Hi EA Forum,
I'm Luke Muehlhauser and I'm here to answer your questions and respond to your feedback about the report on consciousness and moral patienthood I recently prepared for the Open Philanthropy Project. I'll be here today (June 28th) from 9am Pacific onward, until the flow of comments drops off or I run out of steam, whichever comes first. (But I expect to be avaliable through at least 3pm and maybe later, with a few breaks in the middle).
Feel free to challenge the claims, assumptions, and inferences I make in the report. Also feel free to ask questions that you worry might be "dumb questions," and questions you suspect might be answered somewhere in the report (but you're not sure where) — it's a long report! Please do limit your questions to the topics of the report, though: consciousness, moral patienthood, animal cognition, meta-ethics, moral weight, illusionism, hidden qualia, etc.
As noted in the announcement post, much of the most interesting content in the report is in the appendices and even some footnotes, e.g. on unconscious vision, on what a more satisfying theory of consciousness might look like, and a visual explanation of attention schema theory (footnote 288). I'll be happy to answer questions about those topics as well.
I look forward to chatting with you all!
EDIT: Please post different questions as separate comments, for discussion threading. Thanks!
EDIT: Alright, I think I replied to everything. My thanks to everyone who participated!
Re: (1), I'll focus on the common fruit fly for concreteness. Before I began this investigation, I probably would've given fruit fly consciousness very low probability (perhaps <5%), and virtually all of that probability mass would've been coming from a perspective of "I really don't see how fruit flies could be conscious, but smart people who have studied the issue far more than I have seem to think it's plausible, so I guess I should also think it's at least a little plausible." Now, having studied consciousness a fair bit, I have more specific ideas about how it might turn out to be the case that fruit flies are conscious, even if I think they're relatively low probabilitiy, and of course I retain some degree of "and maybe my ideas about consciousness are wrong, and fruit flies are conscious via mechanisms that I don't currently find at all plausible." As reported in section 4.2, my current probability that fruit flies are conscious (as loosely defined in section 2.3.1 is 10%.
Re: (2). This question raises issues related to Pascal's Mugging. I don't pretend to have a solution, but some especially relevant discussions are Pascal's Muggle: Infinitesimal Priors and Strong Evidence, Why we can’t take expected value estimates literally (even when they’re unbiased), Modeling Extreme Model Uncertainty, and Sequence thinking vs. cluster thinking. As mentioned here, the Open Philanthropy Project remains eager to get more clarity on how we should think about making decisions under different kinds of uncertainty, and we expect to write more about this issue in the future.
In the meantime, the possibility of electron consciousness does not currently inform my actions.
Re: (3). You're right that Chalmers is "an interesting choice" for me to get feedback from. For example, Chalmers is a property dualist and panpsychist, which in some ways is about as different a position on consciousness from mine as you could find. On the other hand, Chalmers is (in my opinion) an unusually sharp thinker about consciousness, and also he has a deserved reputation for his ability to give critical feedback to others from the perspective of their own view.
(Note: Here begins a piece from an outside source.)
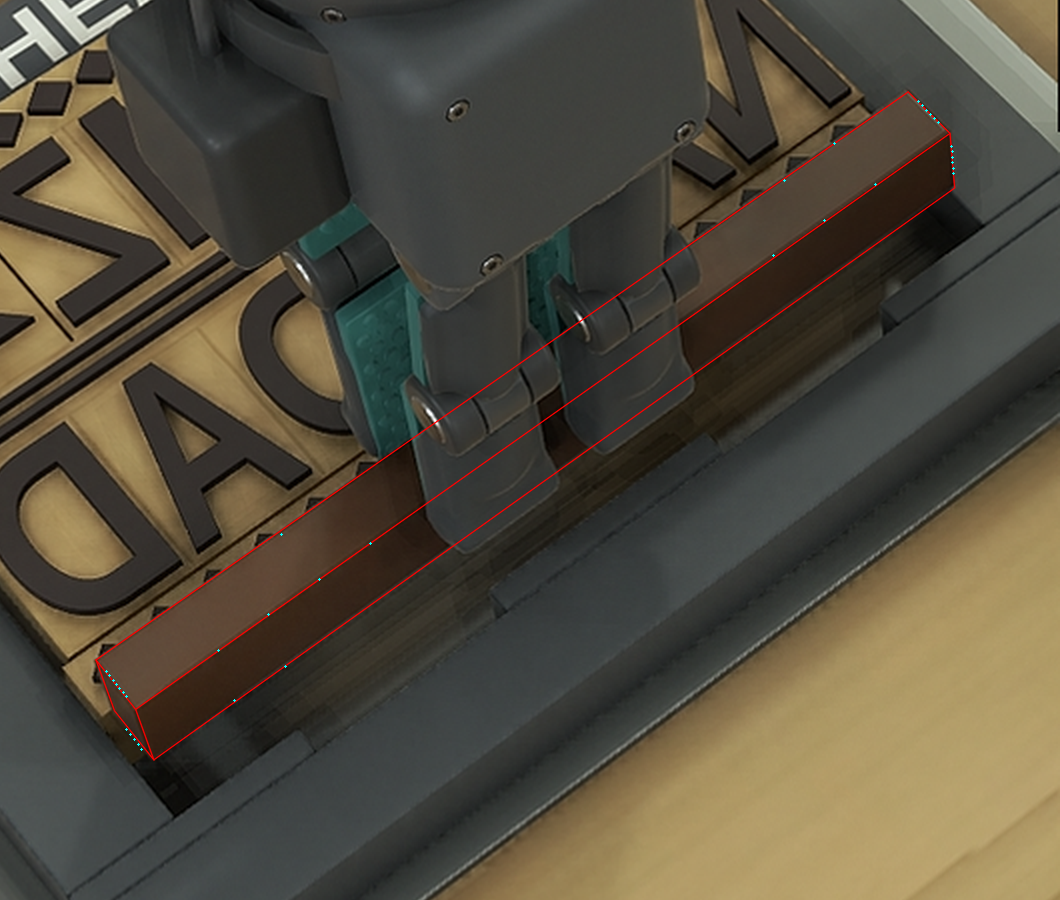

And, as hoped, Chalmers' feedback on an earlier draft of my report was very helpful, and I invested dozens of hours improving the draft in response to his feedback alone.
There were a few other consciousness researchers (whom I won't name) that I had hoped to get feedback from, but they weren't interested to give it. That's not surprising, since my report is so different from the type of work that consciousness researchers typically engage with.
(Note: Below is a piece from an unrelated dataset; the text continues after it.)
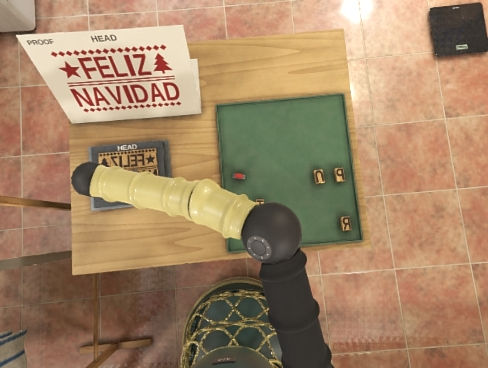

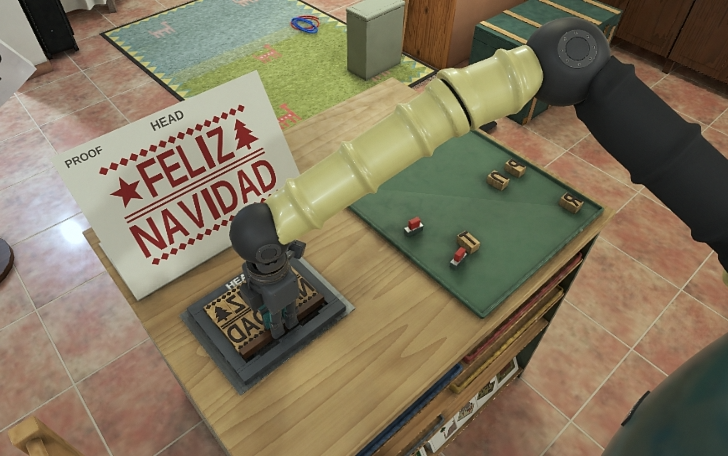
My report makes so many claims (or at least, "guesses") that I have no doubt that if other consciousness experts gave extensive feedback on it, they would find plenty with which they disagree. In some cases, I know from their writing some specific things they would disagree with. But in many cases, I'm not sure where they would disagree, both because I haven't read all their works on consciousness, and because most consciosuness experts have only written about a tiny portion of the issues covered (at least briefly) in my report.
Re: (4). This question is beyond the scope of the intended purpose of this AMA, but I'll make a couple brief comments. It would take a lot of work for me to write a similar document that usefully complements Carl's, but I may do so one day. An old post of mine on this general topic is Scholarship: How to Do It Efficiently, but it's pretty narrow in scope.